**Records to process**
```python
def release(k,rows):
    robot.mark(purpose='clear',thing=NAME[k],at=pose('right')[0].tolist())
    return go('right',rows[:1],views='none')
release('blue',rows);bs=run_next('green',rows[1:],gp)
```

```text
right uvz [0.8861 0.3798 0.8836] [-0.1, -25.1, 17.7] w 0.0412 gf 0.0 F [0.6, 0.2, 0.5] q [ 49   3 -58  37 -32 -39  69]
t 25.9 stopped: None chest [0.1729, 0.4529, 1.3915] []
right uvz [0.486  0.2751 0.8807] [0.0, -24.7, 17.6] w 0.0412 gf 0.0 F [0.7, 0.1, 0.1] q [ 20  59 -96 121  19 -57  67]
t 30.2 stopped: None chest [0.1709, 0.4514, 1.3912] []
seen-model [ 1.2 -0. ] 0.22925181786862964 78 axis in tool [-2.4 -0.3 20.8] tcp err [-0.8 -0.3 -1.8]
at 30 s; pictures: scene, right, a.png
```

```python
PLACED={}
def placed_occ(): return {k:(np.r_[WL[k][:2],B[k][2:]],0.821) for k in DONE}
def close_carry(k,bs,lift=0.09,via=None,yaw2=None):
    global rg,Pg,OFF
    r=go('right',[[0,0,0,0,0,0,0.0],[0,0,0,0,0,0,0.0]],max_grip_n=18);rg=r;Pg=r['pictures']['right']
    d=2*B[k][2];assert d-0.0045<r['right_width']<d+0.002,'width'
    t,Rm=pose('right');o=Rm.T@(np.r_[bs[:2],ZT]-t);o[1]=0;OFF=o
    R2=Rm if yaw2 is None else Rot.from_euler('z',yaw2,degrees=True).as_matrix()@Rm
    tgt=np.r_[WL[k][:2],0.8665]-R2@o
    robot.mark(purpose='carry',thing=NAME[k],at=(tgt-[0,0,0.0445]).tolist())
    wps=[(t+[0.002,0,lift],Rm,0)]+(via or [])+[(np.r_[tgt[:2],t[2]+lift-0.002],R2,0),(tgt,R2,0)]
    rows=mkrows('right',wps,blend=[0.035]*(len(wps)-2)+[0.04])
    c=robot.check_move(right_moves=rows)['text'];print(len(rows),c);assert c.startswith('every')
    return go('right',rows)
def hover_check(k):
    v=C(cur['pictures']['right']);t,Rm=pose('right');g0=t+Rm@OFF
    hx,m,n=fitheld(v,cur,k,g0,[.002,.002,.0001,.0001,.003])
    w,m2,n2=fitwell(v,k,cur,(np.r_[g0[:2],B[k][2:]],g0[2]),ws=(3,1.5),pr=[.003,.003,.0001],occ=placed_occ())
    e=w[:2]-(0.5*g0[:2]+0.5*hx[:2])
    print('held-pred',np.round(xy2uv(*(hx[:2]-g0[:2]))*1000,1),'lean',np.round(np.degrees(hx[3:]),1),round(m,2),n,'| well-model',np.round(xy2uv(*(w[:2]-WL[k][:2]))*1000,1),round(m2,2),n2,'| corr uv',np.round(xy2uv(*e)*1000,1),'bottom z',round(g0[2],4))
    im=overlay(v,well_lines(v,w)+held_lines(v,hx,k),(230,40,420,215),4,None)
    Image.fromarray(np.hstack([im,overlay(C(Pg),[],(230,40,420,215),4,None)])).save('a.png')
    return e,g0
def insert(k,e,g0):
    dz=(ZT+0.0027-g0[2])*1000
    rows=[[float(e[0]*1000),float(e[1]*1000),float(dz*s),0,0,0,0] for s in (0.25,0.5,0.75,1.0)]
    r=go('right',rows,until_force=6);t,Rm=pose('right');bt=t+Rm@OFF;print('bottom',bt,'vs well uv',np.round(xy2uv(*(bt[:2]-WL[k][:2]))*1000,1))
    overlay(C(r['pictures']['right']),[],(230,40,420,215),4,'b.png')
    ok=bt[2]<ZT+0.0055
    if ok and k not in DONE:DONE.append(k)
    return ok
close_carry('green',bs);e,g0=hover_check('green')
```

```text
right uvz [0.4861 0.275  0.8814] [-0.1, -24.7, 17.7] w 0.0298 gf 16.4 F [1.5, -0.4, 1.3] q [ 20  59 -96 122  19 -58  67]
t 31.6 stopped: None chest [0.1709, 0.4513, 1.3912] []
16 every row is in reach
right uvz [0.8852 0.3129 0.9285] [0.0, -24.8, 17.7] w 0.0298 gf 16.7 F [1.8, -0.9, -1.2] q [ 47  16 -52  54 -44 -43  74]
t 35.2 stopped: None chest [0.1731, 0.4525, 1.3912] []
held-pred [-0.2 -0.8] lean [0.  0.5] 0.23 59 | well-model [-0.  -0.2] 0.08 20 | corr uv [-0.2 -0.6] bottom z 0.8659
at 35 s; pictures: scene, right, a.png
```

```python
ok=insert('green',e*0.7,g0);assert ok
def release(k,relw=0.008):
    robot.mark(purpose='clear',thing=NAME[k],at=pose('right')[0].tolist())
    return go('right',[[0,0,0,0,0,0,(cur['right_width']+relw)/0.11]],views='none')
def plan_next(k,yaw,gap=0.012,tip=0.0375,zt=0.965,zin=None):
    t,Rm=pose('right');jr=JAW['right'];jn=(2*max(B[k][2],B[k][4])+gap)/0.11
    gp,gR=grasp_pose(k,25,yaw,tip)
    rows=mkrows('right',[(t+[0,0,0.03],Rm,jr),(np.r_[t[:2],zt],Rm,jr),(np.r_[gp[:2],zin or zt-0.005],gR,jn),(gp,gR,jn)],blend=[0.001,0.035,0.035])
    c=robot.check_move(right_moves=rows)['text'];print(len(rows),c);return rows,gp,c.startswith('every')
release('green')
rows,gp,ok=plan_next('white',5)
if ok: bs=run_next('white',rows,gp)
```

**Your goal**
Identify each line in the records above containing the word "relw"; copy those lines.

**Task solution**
def release(k,relw=0.008):
    return go('right',[[0,0,0,0,0,0,(cur['right_width']+relw)/0.11]],views='none')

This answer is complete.